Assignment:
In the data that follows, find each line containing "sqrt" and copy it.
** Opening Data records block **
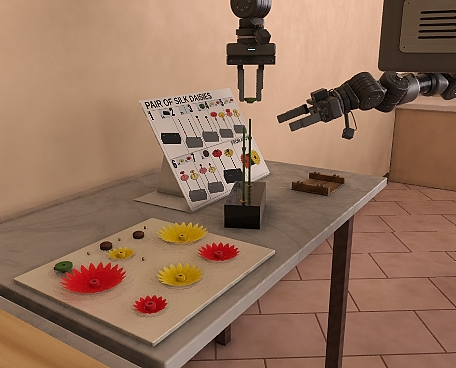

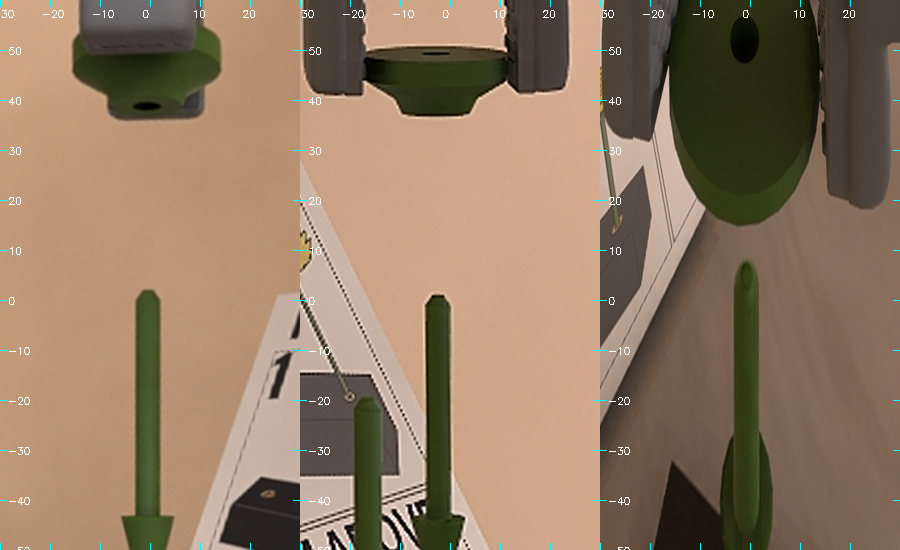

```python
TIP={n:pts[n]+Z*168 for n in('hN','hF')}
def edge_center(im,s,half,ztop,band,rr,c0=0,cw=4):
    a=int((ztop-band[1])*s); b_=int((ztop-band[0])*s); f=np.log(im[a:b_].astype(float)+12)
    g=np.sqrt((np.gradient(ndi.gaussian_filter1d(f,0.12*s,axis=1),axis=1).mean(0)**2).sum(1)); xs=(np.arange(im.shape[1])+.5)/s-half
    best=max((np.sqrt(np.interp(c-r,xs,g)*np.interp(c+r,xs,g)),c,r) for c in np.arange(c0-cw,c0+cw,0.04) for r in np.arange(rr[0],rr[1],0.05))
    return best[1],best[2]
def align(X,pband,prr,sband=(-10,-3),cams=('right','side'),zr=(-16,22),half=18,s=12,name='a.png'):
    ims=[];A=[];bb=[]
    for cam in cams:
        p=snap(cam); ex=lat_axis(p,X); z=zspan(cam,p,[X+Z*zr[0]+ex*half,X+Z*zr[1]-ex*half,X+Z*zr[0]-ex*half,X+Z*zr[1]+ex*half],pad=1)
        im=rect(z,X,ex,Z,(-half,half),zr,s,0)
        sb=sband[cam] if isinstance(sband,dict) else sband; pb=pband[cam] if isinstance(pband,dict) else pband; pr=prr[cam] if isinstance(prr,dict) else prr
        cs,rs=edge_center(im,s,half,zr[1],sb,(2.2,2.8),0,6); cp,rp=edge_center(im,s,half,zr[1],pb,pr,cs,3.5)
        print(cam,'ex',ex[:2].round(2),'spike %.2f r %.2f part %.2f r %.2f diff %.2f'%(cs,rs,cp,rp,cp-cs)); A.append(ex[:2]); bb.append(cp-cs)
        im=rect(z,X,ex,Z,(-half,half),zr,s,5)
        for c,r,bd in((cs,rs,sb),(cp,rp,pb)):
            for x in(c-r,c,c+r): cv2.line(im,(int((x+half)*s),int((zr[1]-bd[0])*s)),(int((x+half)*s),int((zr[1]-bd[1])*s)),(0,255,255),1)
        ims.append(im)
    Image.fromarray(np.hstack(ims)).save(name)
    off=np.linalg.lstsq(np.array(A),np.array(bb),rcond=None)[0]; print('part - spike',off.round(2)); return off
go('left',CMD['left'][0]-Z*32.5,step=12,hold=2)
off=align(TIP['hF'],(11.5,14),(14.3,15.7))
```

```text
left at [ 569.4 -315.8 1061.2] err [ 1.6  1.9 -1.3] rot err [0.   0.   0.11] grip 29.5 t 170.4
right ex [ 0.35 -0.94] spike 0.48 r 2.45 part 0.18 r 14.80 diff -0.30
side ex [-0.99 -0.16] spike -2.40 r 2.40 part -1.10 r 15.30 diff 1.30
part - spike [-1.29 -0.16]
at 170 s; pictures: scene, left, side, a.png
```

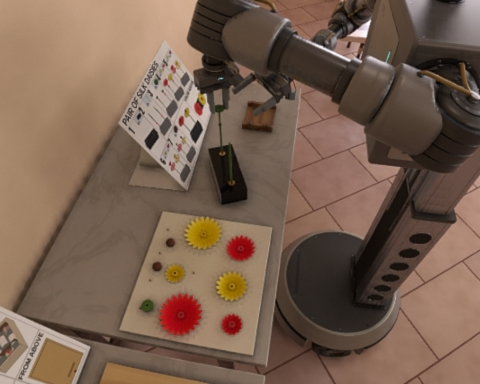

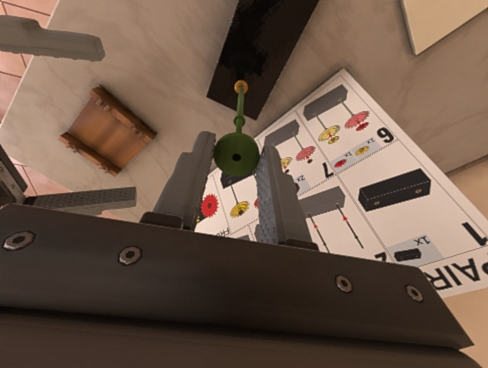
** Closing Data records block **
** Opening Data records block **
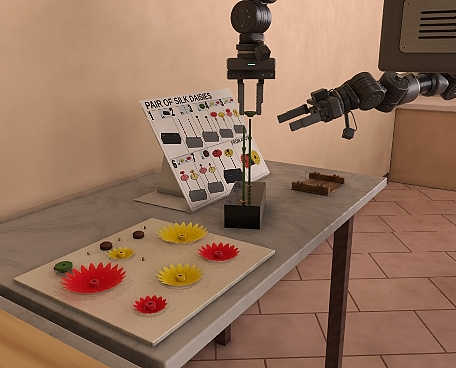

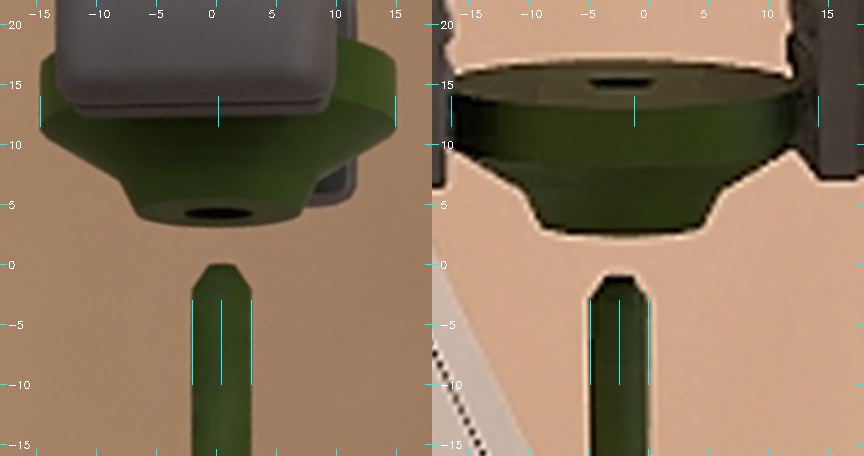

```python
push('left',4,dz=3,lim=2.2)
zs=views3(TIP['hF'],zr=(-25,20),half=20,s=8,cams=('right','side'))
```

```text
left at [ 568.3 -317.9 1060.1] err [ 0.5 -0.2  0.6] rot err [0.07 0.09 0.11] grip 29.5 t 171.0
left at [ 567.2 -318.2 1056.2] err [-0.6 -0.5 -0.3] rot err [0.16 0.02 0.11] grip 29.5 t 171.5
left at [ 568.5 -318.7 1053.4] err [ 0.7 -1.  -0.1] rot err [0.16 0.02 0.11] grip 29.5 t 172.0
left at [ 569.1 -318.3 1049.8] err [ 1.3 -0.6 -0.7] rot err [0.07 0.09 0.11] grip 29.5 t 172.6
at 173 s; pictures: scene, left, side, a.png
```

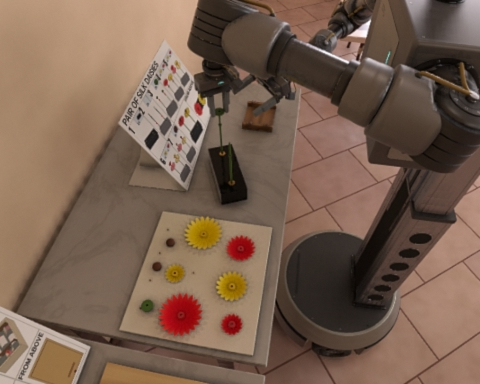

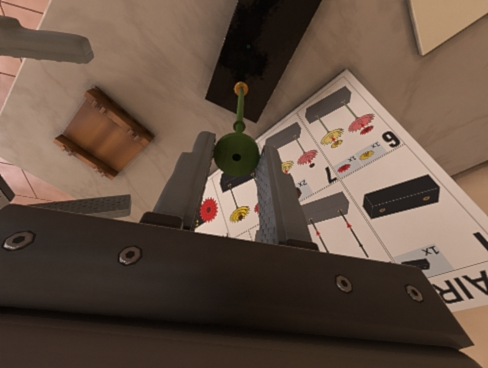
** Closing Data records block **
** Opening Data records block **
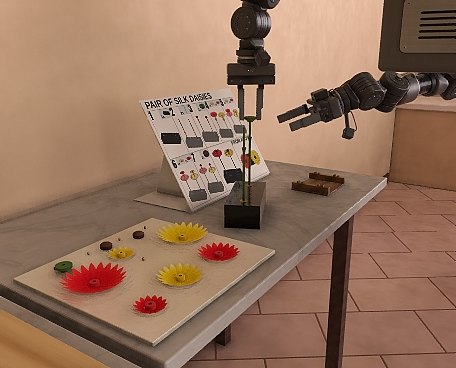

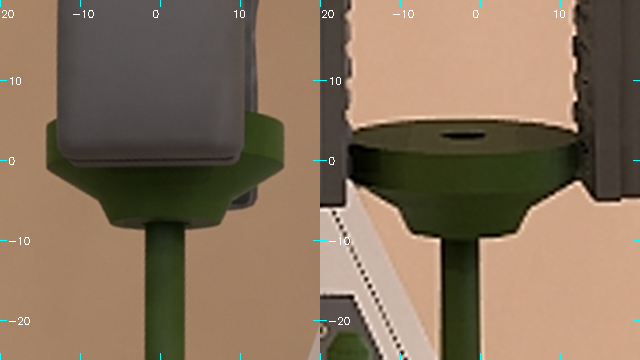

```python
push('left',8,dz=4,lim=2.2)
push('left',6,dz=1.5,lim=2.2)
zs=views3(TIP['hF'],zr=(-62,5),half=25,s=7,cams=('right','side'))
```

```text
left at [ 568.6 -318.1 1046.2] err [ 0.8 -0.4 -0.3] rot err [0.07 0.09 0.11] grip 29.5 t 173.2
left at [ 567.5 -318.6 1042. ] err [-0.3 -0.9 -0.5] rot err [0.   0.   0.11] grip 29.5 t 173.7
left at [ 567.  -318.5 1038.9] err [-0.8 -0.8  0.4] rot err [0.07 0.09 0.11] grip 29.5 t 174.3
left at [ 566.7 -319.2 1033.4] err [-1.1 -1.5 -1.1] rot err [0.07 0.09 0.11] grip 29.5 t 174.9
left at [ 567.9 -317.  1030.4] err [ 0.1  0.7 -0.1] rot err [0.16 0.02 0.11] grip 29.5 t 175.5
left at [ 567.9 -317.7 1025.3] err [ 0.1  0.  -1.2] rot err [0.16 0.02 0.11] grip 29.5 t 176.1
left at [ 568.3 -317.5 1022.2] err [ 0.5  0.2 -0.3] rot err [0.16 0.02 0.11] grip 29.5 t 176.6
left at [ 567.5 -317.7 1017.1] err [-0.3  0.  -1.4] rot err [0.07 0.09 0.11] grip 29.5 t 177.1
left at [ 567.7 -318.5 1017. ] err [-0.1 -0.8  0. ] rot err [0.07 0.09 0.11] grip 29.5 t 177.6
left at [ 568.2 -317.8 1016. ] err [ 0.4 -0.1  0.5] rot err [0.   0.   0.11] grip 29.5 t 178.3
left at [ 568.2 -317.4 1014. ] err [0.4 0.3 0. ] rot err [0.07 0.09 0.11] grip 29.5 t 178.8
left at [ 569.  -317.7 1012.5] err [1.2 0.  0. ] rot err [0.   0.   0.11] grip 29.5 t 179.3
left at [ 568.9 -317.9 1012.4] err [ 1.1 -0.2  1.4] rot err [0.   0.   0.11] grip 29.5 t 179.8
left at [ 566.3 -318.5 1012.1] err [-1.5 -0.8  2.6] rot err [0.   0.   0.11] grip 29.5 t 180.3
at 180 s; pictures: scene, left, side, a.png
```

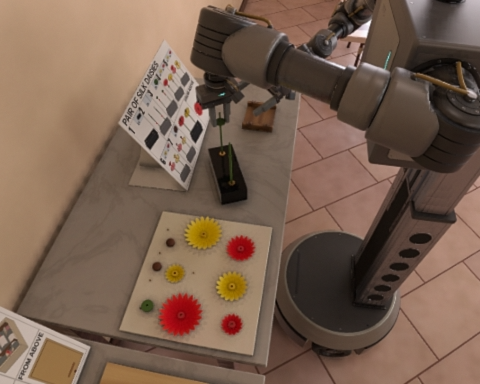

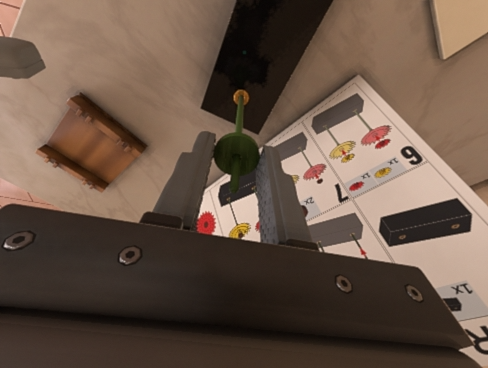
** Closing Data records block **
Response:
    g=np.sqrt((np.gradient(ndi.gaussian_filter1d(f,0.12*s,axis=1),axis=1).mean(0)**2).sum(1)); xs=(np.arange(im.shape[1])+.5)/s-half
    best=max((np.sqrt(np.interp(c-r,xs,g)*np.interp(c+r,xs,g)),c,r) for c in np.arange(c0-cw,c0+cw,0.04) for r in np.arange(rr[0],rr[1],0.05))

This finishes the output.